Four Teams Funded to Work on Advancements in Vehicle Automation and Connectivity That Will Reduce Emissions and Create Jobs
WASHINGTON, D.C. — The U.S. Department of Energy today announced $18 million in funding for four cutting-edge projects that will help passenger vehicles operate more efficiently, reduce energy consumption, and contribute to the Biden Administration’s goal of reaching net-zero carbon emissions by 2050. This funding is part of Phase II of the Advanced Research Projects Agency-Energy’s (ARPA-E) Next-Generation Energy Technologies for Connected and Automated On-Road Vehicles (NEXTCAR) program.
“The same nifty features that are making cars easier to drive can also make them way more efficient, use less gas, and save drivers money at the pump,” said Secretary of Energy Jennifer M. Granholm. “These technologies are a win-win for drivers, and they’re also going to lead to more jobs, a cleaner transportation sector, and rapid progress towards our carbon-free future.”
Launched in 2016, ARPA-E’s NEXTCAR program focuses on reducing vehicle energy consumption by developing Connected and Automated Vehicle (CAV) technologies that optimize vehicle dynamic controls and powertrain operation, allowing a vehicle to automatically process and react to its surrounding environment, traffic conditions and nearby vehicles. Current CAV technologies predominantly focus on the improvement of vehicle safety and adding driving convenience, while NEXTCAR is among the first of research efforts in this space to specifically focus on developing CAV technologies to reduce vehicle energy use.

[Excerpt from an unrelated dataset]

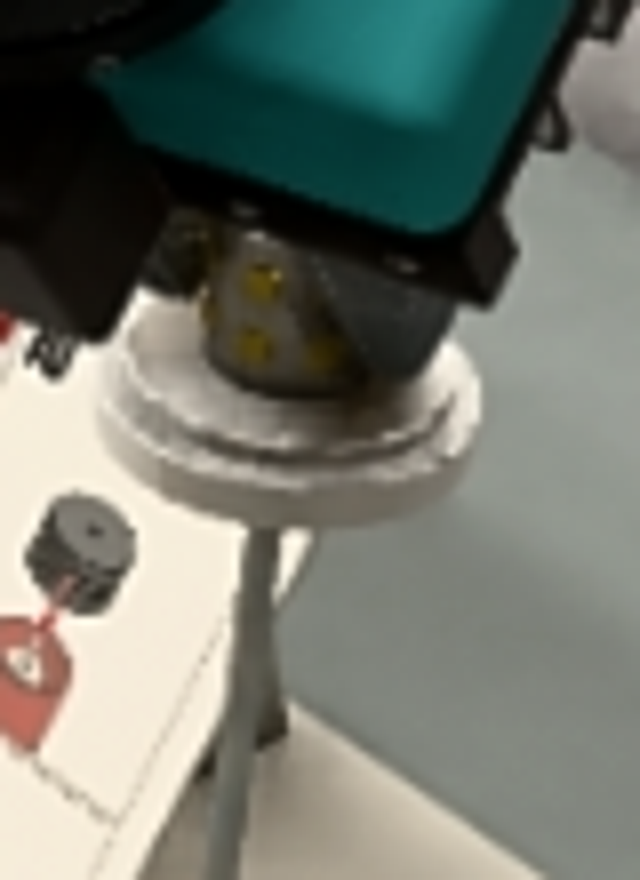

Phase I of NEXTCAR focused on the development of CAV technologies for use in all vehicle classes, including cars, trucks, and buses, with the goal of enabling a 20% reduction in energy consumption. The teams moving on to Phase II of NEXTCAR are building on these goals with a specific focus on light-duty passenger vehicles, a 30% reduction in energy consumption, and taking vehicles to Level 4 of automation, where a vehicle is able to perform all driving operations on its own with optional human override.

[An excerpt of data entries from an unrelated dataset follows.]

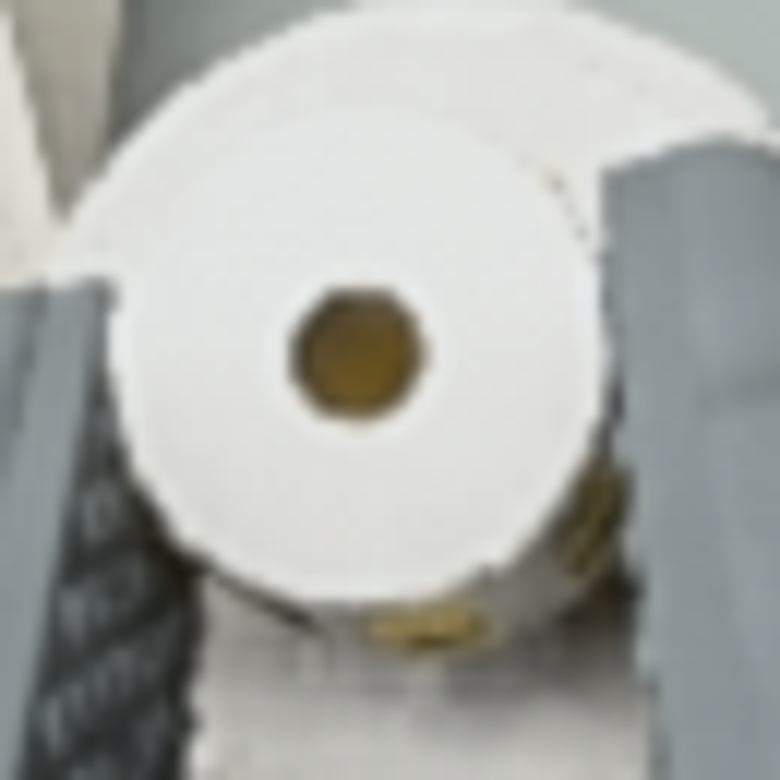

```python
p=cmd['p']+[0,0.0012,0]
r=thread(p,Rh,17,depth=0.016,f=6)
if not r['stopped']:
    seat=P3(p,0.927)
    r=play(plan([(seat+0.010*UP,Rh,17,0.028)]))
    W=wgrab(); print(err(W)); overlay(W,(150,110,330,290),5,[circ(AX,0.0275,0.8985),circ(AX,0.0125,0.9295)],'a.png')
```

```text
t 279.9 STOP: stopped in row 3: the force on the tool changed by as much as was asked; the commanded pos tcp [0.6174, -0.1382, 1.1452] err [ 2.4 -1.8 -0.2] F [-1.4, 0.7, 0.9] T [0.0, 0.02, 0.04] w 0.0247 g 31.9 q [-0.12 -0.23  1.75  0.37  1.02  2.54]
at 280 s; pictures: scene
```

“Michigan workers, manufacturers and universities are the best in the world and continue to lead the development of next generation vehicles. Michigan Tech is one of those institutions leading the way in creating longer range electric and autonomous vehicles, improving safety and making our cars more energy efficient. This investment will ensure Michigan remains a global leader,” said Senator Debbie Stabenow.
The four teams selected to receive $18 million in funding through Phase II of NEXTCAR are:
- The University of California Berkeley (Berkeley, CA): UC Berkeley will adapt and expand their eco-route, eco-drive, and eco-charge controls to leverage connectivity and Level 4 automation to generate additional efficiency benefits in electrified vehicles. Award amount is $3,474,864.
- Michigan Technical University (Houghton, MI): MTU will expand its set of test vehicles, leveraging connectivity and Level 4 automation technologies to identify additional opportunities for efficiency and range optimization. Award amount is $4,498,650.
- Ohio State University (Columbus, OH): OSU will integrate advanced system-level optimization and control technologies for a PHEV with Level 4 automation; working to improve energy efficiency by more than 30%. Award amount is $4,933,933.
- Southwest Research Institute (San Antonio, TX): SwRI will adapt and expand its predictive eco-routing, eco-driving, and hybrid power control strategies using vehicles with L4 automation. Award amount is $5,250,000.
Light-duty vehicles, like those targeted through NEXTCAR Phase II, are responsible for almost 60% of overall energy consumption in all vehicles across the transportation sector. CAV technologies can increase vehicle efficiency, which in turn can drastically reduce emissions across the transportation sector, leading to a more efficient domestic vehicle fleet and further reducing U.S. dependence on fossil fuels.
“NEXTCAR Phase I teams successfully demonstrated that technological advancements in connectivity for automated vehicles can greatly improve the efficiency of our transportation sector.” said ARPA-E Acting Director and Deputy Director for Technology Jennifer Gerbi. “We are eager to see how these Phase II teams can continue this crucial work in designing the efficient vehicle fleet of the future.”
Ten teams were originally selected under NEXTCAR Phase I to receive $32 million in funding. In addition to the $18 million being provided to the four teams from Phase II at this time, additional funding will be provided at a later date for program-wide demonstration and testing activities.